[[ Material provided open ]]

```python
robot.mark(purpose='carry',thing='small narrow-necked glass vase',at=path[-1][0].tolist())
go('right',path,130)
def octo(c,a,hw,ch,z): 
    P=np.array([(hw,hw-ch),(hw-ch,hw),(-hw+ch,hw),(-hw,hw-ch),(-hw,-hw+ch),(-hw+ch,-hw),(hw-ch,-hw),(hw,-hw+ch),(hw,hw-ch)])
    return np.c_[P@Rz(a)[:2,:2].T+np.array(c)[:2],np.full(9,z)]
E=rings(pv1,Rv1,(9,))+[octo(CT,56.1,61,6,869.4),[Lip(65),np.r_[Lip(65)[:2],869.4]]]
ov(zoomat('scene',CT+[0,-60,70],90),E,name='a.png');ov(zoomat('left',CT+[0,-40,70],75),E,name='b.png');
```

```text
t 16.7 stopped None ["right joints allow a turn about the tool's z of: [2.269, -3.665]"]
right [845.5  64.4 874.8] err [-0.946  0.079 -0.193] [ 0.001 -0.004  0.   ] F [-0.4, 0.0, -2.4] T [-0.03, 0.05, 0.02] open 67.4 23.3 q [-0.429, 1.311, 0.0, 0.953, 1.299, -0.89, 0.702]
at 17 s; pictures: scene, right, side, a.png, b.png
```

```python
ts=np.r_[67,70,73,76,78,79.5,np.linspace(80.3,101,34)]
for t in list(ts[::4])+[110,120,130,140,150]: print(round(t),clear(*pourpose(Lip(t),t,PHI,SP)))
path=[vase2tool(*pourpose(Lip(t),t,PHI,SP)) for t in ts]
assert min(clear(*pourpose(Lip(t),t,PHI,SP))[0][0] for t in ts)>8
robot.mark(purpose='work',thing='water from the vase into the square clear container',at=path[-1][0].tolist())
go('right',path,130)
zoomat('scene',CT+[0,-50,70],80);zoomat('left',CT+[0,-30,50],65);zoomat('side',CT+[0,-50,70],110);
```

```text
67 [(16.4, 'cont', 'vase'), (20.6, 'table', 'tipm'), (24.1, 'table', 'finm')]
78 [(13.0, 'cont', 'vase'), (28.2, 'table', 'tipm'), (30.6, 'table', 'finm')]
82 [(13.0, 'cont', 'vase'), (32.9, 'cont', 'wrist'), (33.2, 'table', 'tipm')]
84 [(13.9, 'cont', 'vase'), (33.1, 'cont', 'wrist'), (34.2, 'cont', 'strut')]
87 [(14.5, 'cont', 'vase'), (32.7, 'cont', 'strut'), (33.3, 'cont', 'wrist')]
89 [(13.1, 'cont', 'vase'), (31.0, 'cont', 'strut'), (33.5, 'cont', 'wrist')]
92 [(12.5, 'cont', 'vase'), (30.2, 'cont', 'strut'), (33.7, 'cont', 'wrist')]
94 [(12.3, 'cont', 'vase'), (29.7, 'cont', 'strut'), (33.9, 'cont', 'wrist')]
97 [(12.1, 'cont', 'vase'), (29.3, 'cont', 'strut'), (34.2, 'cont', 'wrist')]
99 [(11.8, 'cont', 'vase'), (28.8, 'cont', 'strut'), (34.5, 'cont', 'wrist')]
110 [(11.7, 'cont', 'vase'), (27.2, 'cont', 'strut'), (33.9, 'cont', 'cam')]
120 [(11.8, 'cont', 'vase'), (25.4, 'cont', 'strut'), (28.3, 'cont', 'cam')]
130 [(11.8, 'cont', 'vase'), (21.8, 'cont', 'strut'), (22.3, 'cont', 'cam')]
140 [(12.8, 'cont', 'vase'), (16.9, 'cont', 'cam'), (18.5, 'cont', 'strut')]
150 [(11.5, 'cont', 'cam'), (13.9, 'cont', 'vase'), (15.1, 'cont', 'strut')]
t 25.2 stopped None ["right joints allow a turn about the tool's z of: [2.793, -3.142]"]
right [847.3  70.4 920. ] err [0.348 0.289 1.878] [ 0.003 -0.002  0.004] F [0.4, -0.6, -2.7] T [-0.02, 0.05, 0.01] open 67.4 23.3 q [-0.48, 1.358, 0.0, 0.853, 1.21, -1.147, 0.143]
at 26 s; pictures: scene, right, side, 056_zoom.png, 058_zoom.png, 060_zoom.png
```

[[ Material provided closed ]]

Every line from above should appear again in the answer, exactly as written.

```python
robot.mark(purpose='carry',thing='small narrow-necked glass vase',at=path[-1][0].tolist())
go('right',path,130)
def octo(c,a,hw,ch,z): 
    P=np.array([(hw,hw-ch),(hw-ch,hw),(-hw+ch,hw),(-hw,hw-ch),(-hw,-hw+ch),(-hw+ch,-hw),(hw-ch,-hw),(hw,-hw+ch),(hw,hw-ch)])
    return np.c_[P@Rz(a)[:2,:2].T+np.array(c)[:2],np.full(9,z)]
E=rings(pv1,Rv1,(9,))+[octo(CT,56.1,61,6,869.4),[Lip(65),np.r_[Lip(65)[:2],869.4]]]
ov(zoomat('scene',CT+[0,-60,70],90),E,name='a.png');ov(zoomat('left',CT+[0,-40,70],75),E,name='b.png');
```

```text
t 16.7 stopped None ["right joints allow a turn about the tool's z of: [2.269, -3.665]"]
right [845.5  64.4 874.8] err [-0.946  0.079 -0.193] [ 0.001 -0.004  0.   ] F [-0.4, 0.0, -2.4] T [-0.03, 0.05, 0.02] open 67.4 23.3 q [-0.429, 1.311, 0.0, 0.953, 1.299, -0.89, 0.702]
at 17 s; pictures: scene, right, side, a.png, b.png
```

```python
ts=np.r_[67,70,73,76,78,79.5,np.linspace(80.3,101,34)]
for t in list(ts[::4])+[110,120,130,140,150]: print(round(t),clear(*pourpose(Lip(t),t,PHI,SP)))
path=[vase2tool(*pourpose(Lip(t),t,PHI,SP)) for t in ts]
assert min(clear(*pourpose(Lip(t),t,PHI,SP))[0][0] for t in ts)>8
robot.mark(purpose='work',thing='water from the vase into the square clear container',at=path[-1][0].tolist())
go('right',path,130)
zoomat('scene',CT+[0,-50,70],80);zoomat('left',CT+[0,-30,50],65);zoomat('side',CT+[0,-50,70],110);
```

```text
67 [(16.4, 'cont', 'vase'), (20.6, 'table', 'tipm'), (24.1, 'table', 'finm')]
78 [(13.0, 'cont', 'vase'), (28.2, 'table', 'tipm'), (30.6, 'table', 'finm')]
82 [(13.0, 'cont', 'vase'), (32.9, 'cont', 'wrist'), (33.2, 'table', 'tipm')]
84 [(13.9, 'cont', 'vase'), (33.1, 'cont', 'wrist'), (34.2, 'cont', 'strut')]
87 [(14.5, 'cont', 'vase'), (32.7, 'cont', 'strut'), (33.3, 'cont', 'wrist')]
89 [(13.1, 'cont', 'vase'), (31.0, 'cont', 'strut'), (33.5, 'cont', 'wrist')]
92 [(12.5, 'cont', 'vase'), (30.2, 'cont', 'strut'), (33.7, 'cont', 'wrist')]
94 [(12.3, 'cont', 'vase'), (29.7, 'cont', 'strut'), (33.9, 'cont', 'wrist')]
97 [(12.1, 'cont', 'vase'), (29.3, 'cont', 'strut'), (34.2, 'cont', 'wrist')]
99 [(11.8, 'cont', 'vase'), (28.8, 'cont', 'strut'), (34.5, 'cont', 'wrist')]
110 [(11.7, 'cont', 'vase'), (27.2, 'cont', 'strut'), (33.9, 'cont', 'cam')]
120 [(11.8, 'cont', 'vase'), (25.4, 'cont', 'strut'), (28.3, 'cont', 'cam')]
130 [(11.8, 'cont', 'vase'), (21.8, 'cont', 'strut'), (22.3, 'cont', 'cam')]
140 [(12.8, 'cont', 'vase'), (16.9, 'cont', 'cam'), (18.5, 'cont', 'strut')]
150 [(11.5, 'cont', 'cam'), (13.9, 'cont', 'vase'), (15.1, 'cont', 'strut')]
t 25.2 stopped None ["right joints allow a turn about the tool's z of: [2.793, -3.142]"]
right [847.3  70.4 920. ] err [0.348 0.289 1.878] [ 0.003 -0.002  0.004] F [0.4, -0.6, -2.7] T [-0.02, 0.05, 0.01] open 67.4 23.3 q [-0.48, 1.358, 0.0, 0.853, 1.21, -1.147, 0.143]
at 26 s; pictures: scene, right, side, 056_zoom.png, 058_zoom.png, 060_zoom.png
```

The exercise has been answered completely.